4. Lorsque l’un des organismes mentionnés au point 3 décide de récupérer un paiement indu de prime d’activité, remettant ainsi en cause des paiements déjà effectués, la personne qui en conteste le bien-fondé doit, avant de saisir le juge, former un recours administratif préalable auprès de la commission de recours amiable de cet organisme et la décision prise par cette commission se substitue à la décision initiale et est seule susceptible d’être contestée devant le juge administratif. Statuant sur un recours dirigé contre une telle décision, il entre dans l’office du juge d’apprécier, au regard de l’argumentation du requérant, le cas échéant, de celle développée par le défendeur et, enfin, des moyens d’ordre public, en tenant compte de l’ensemble des circonstances de fait qui résultent de l’instruction, la régularité comme le bien-fondé de la décision de récupération d’indu. Il lui appartient également, s’il y a lieu, d’annuler ou de réformer la décision ainsi attaquée, pour le motif qui lui paraît, compte tenu des éléments qui lui sont soumis, le mieux à même, dans l’exercice de son office, de régler le litige.

5. Aux termes de l’article L. 161-1-5 du code de la sécurité sociale, applicable au recouvrement des indus de prime d’activité en vertu de l’article L. 845-1 du même code : « Pour le recouvrement d’une prestation indûment versée (…), le directeur d’un organisme de sécurité sociale peut (…) délivrer une contrainte qui, à défaut d’opposition du débiteur devant la juridiction compétente, comporte tous les effets d’un jugement et confère notamment le bénéfice de l’hypothèque judiciaire ». Aux termes de l’article R. 133-3 de ce code : « Si la mise en demeure ou l’avertissement reste sans effet au terme du délai d’un mois à compter de sa notification, les directeurs des organismes créanciers peuvent décerner (…) une contrainte comportant les effets mentionnés à ces articles. La contrainte est notifiée au débiteur par tout moyen permettant de rapporter la preuve de sa date de réception ou lui est signifiée par acte d’huissier de justice. La contrainte est signifiée au débiteur par acte d’huissier de justice ou par lettre recommandée avec demande d’avis de réception. A peine de nullité, l’acte d’huissier ou la notification mentionne la référence de la contrainte et son montant, le délai dans lequel l’opposition doit être formée, l’adresse du tribunal compétent et les formes requises pour sa saisine. (…) Le débiteur peut former opposition par inscription au secrétariat du tribunal compétent (…) ».

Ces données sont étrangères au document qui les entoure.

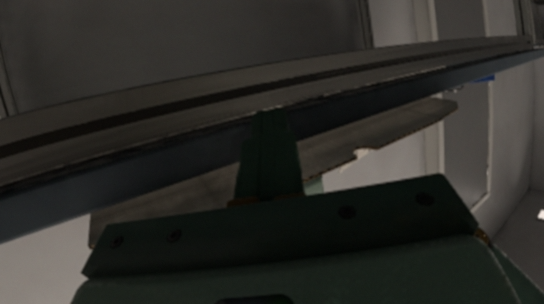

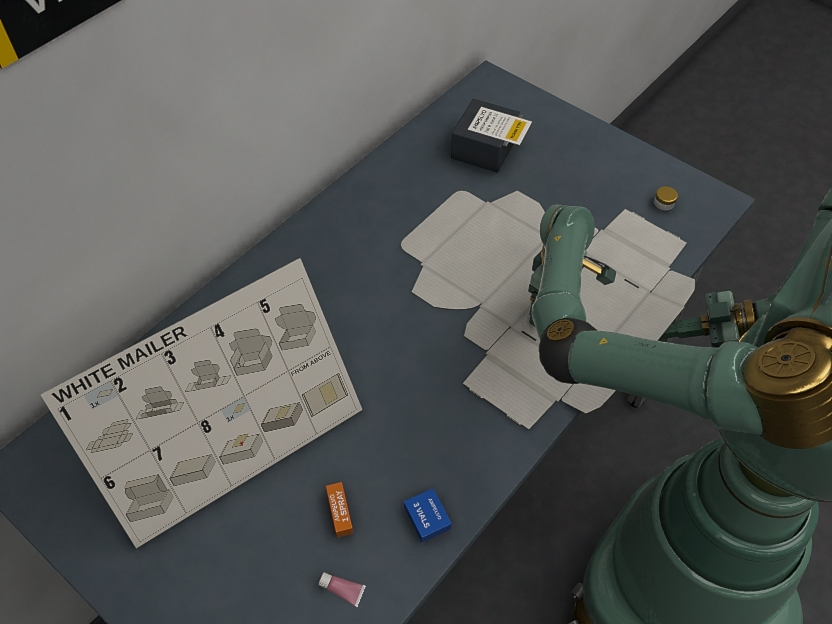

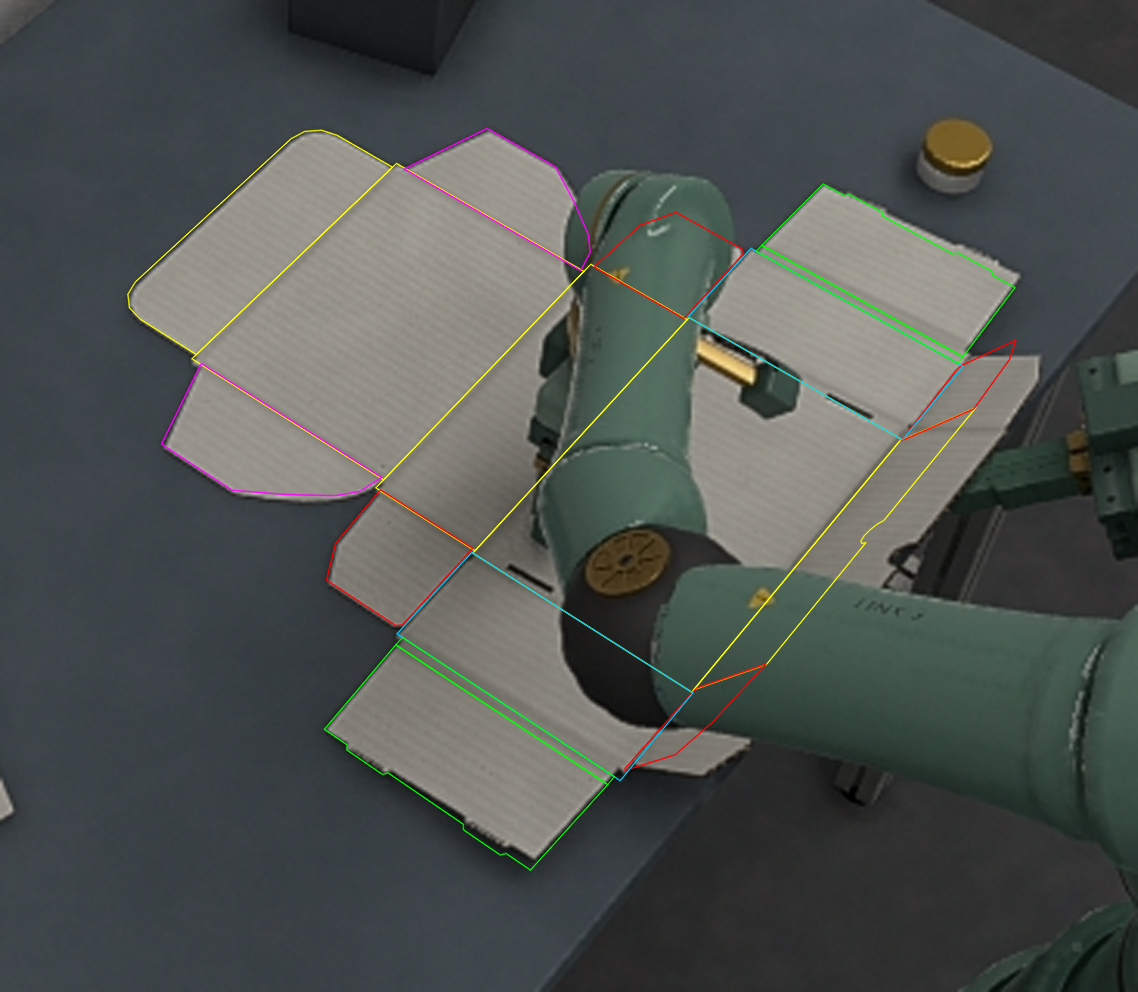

6. Il résulte des dispositions analysées au point 4 et de celles citées au point 5 que si l’opposition à une contrainte délivrée en vue de l’exécution d’une décision de récupération d’un paiement indu de prime d’activité n’est pas subordonnée à l’exercice d’un recours administratif préalable, le débiteur ne peut en contester le bien-fondé qu’à la condition d’avoir exercé le recours administratif mentionné au point 4.

7. Il ne résulte pas de l’instruction que M. B... aurait exercé le recours préalable mentionné au point 4 contre la décision lui réclamant un paiement indu de prime d’activité ou que, à la date de la présente ordonnance, la directrice de la CAF de de l’Yonne aurait pris une décision statuant sur un tel recours. Dès lors, compte tenu de ce qui a été dit au point 6, le requérant n’est en tout état de cause pas recevable à contester le bien-fondé de cet indu.

8. Il résulte de tout ce qui précède que la requête de M. B... peut être rejetée en application du 7° de l’article R. 222-1 du code de justice administrative.


ORDONNE :


Article 1er : La requête de M. B... est rejetée.

Article 2 : La présente ordonnance sera notifiée à M. A... B....

Une copie de cette ordonnance sera transmise, pour information, à la caisse d’allocations familiales de l’Yonne.


Fait à Dijon le 6 janvier 2026.


Le président de la 3ème chambre,




L. Boissy


La République mande et ordonne au ministre du travail et des solidarités, en ce qui le concerne, ou à tous commissaires de justice à ce requis, en ce qui concerne les voies de droit commun contre les parties privées, de pourvoir à l’exécution de la présente décision.